Es evidente entonces que los kággaba son considerados como “[…] el otro nativo por su autenticidad y pureza, tanto para el Estado como para la sociedad colombiana. Por lo que son imaginados como el indígena ‘de verdad’, el que no se ha contaminado” (Sarrazin, 2016, p. 5) (Prado, 2018, p. 106).
De esta suerte, el presidencial es una especie de rito por contagio: al recibir del “indio patrimonial” –del “nativo ecológico”– el bastón de mando hay una resignificación de la adopción de la jefatura del Estado, la cual se representa como un acto puro carente de antecedentes.

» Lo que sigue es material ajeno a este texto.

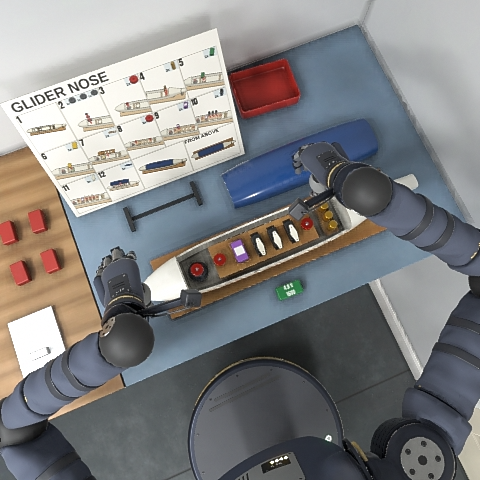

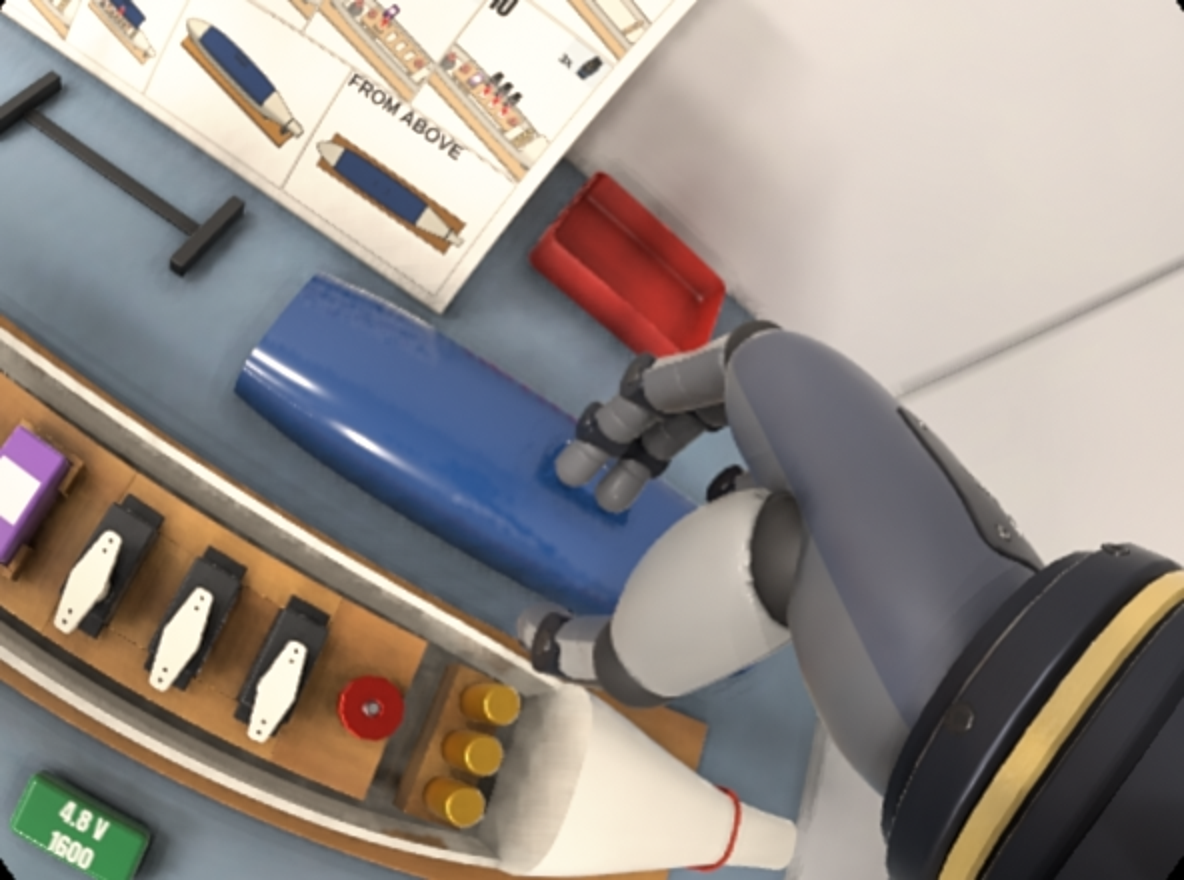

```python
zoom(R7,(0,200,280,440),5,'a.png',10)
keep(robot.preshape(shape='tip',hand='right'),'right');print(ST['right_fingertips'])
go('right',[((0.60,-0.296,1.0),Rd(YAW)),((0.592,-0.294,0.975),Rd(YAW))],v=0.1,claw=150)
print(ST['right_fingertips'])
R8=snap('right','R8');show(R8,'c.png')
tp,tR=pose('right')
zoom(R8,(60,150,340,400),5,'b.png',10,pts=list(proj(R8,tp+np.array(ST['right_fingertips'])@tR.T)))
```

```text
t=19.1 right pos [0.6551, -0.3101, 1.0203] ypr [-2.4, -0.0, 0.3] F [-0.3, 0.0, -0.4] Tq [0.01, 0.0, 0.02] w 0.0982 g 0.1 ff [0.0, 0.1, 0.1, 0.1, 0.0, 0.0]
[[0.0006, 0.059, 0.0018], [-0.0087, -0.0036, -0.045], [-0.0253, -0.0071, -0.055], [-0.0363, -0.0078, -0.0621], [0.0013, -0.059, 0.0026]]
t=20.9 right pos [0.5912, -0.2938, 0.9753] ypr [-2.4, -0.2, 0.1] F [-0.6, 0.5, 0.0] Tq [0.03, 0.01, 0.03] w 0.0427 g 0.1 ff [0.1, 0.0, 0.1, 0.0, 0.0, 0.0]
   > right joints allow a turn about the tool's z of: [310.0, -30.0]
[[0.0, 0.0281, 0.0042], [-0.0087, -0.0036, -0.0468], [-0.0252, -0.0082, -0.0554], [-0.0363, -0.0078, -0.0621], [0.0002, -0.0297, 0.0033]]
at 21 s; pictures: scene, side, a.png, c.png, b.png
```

Esa representación de los indios auténticos fue instrumentalizada a tal forma que, en la última emisión de uno de los billetes de mayor denominación colombiana –el de cincuenta mil pesos–, se encuentra la imagen del “indígena auténtico, puro o patrimonial”, y del otro lado sale Gabriel García Márquez. Los kággaba aparecen en una cara del papel moneda con la ornamentación tradicional: mochila cruzada, namanto y traje blanco. Con esa escenificación están personificando la construcción académica, publicitaria y política que se ha elaborado del “nicho del salvaje serrano” (Londoño, 2019). Asimismo, estos indígenas ideales son retratados al lado de los sitios arqueológicos más emblemáticos: Ciudad Perdida, Teyuna. Para completar el maridaje perfecto, esta representación se acompaña de un fragmento de “La Soledad de América Latina”, del escritor cataqueño.